Fue una mañana eterna. Los nervios,
la inquietud, las ganas de verle. Y por fin, después de pasar por un examen
eterno de física, fui a la estación. Me monté en el tren con esa sensación
extraña en el estómago que me dejaba siempre mal cuerpo. Nunca me han gustado
las estaciones. Es un lugar frío, donde ves a gente llorando, despidiéndose,
dejándolo todo atrás. Pero aquel día ni siquiera pensé en ello. Cerré los ojos,
me puse mis cascos y deje que la música inundara mi cerebro.
Dos horas y media más tarde abrí
los ojos, cogí mi bolsa de viaje y me bajé del tren. Lo que sentí en aquel
momento es indescriptible. Verle ahí, en el andén, esperando, esperándome a mí,
con una sonrisa que hacía que el sol estuviera celoso, con la mirada más tierna
que un ser podía poner y notando sus ganas de abrazarme, de fundirnos, latiendo
en el aire. Y eso es lo que hicimos. Me acerqué y nos fundimos en un abrazo que
para mí duró eones pero que en realidad
no fueron más que unos segundos. Y eso sólo lo hacía más difícil. Porque yo
estaba allí para decir que ya no más, que le amaba más que a nada pero que no
podía seguir con aquello, que la distancia me estaba matando, que le echaba
tanto de menos que ya no era capaz de razonar. Yo había ido hasta allí para
decir adiós.
Pero, ¿cómo hacerlo? Estaba en
sus brazos, le sentía junto a mí, transmitiéndome toda esa seguridad que sólo
él me hacía sentir. Y lo más importante, sabía que al día siguiente, dentro de
trece horas, tomaría un tren de vuelta que me alejaría de él de nuevo. Tenía que
decírselo ya. Me estaba enamorando y no podía ser, había que cortar por lo sano
y había que hacerlo ya.
Sólo un poco más, me dije. Así que
salimos de la estación y nos perdimos en las calles. Él parecía que sabía lo
que quería decirle e intentaba ponérmelo difícil. Fue tierno, encantador,
adictivo. No podía dejar de mirarle, de reír, de besarle, de sonreír. Era feliz.

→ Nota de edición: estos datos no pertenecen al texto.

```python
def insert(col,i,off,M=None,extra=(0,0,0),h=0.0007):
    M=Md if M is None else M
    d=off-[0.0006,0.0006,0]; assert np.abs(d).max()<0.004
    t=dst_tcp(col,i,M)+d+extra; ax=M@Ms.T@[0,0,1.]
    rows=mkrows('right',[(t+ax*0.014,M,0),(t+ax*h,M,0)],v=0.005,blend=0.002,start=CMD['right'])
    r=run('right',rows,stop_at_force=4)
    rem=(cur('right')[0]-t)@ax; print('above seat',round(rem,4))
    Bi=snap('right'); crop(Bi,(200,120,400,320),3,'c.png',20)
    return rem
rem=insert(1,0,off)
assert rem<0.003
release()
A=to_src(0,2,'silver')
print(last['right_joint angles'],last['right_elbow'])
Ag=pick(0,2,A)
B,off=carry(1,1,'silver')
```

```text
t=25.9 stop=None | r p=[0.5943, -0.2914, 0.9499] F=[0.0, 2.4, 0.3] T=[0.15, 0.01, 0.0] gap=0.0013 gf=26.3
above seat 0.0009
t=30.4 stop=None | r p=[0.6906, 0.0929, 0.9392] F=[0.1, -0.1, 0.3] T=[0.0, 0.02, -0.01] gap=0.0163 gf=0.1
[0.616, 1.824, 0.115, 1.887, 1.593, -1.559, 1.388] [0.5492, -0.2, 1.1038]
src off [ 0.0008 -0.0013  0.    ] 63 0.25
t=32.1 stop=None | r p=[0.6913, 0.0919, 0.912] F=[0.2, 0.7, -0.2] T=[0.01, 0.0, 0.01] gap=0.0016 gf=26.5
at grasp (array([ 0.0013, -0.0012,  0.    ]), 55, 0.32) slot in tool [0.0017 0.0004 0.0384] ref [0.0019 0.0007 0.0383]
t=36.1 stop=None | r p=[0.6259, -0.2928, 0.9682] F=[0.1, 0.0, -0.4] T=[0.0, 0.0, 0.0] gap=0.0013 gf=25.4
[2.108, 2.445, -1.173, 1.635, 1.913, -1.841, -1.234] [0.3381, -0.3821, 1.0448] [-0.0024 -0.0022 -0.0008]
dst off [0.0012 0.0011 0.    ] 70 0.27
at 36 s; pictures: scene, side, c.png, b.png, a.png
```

Pero, ¿qué demonios estaba haciendo? Yo tenía las cosas claras al llegar. ¿Qué
me estaba pasando?
Y entonces, después de una noche
perfecta y una mañana de ensueño, se lo dije. Justo cuando quedaban pocos
minutos para salir, sentados en un banco en la estación, contemplando las vías
vacías. Le dije que lo sentía, que le quería pero que no podía. Le dije la
verdad, que me estaba enamorando y que no podía ser, que estábamos demasiado
lejos, que no iba a funcionar. No podía mirarle a los ojos. Estaba
completamente rota por dentro, pero él lo estaba por fuera, y se notaba.
Me abrazó una última vez,
enterrando su cara entre mi pelo para que yo no viera unas lágrimas que ya
había presentido en sus ojos desde el principio. Y llegó el tren. Y me fui. Con
la frente apoyada en la ventana, sin apartar mis ojos de los suyos. El tren se
puso en marcha, dejándole poco a poco atrás, y mis labios, involuntariamente,
soltaron un triste y solitario ``te quiero´´.
¿Ves lo que te digo? Yo, de una
forma o de otra, siempre acabo jodiéndolo todo. Siempre acabo haciendo todo lo
posible para arruinar mi propia felicidad. ¿Qué le voy a hacer? Yo soy así.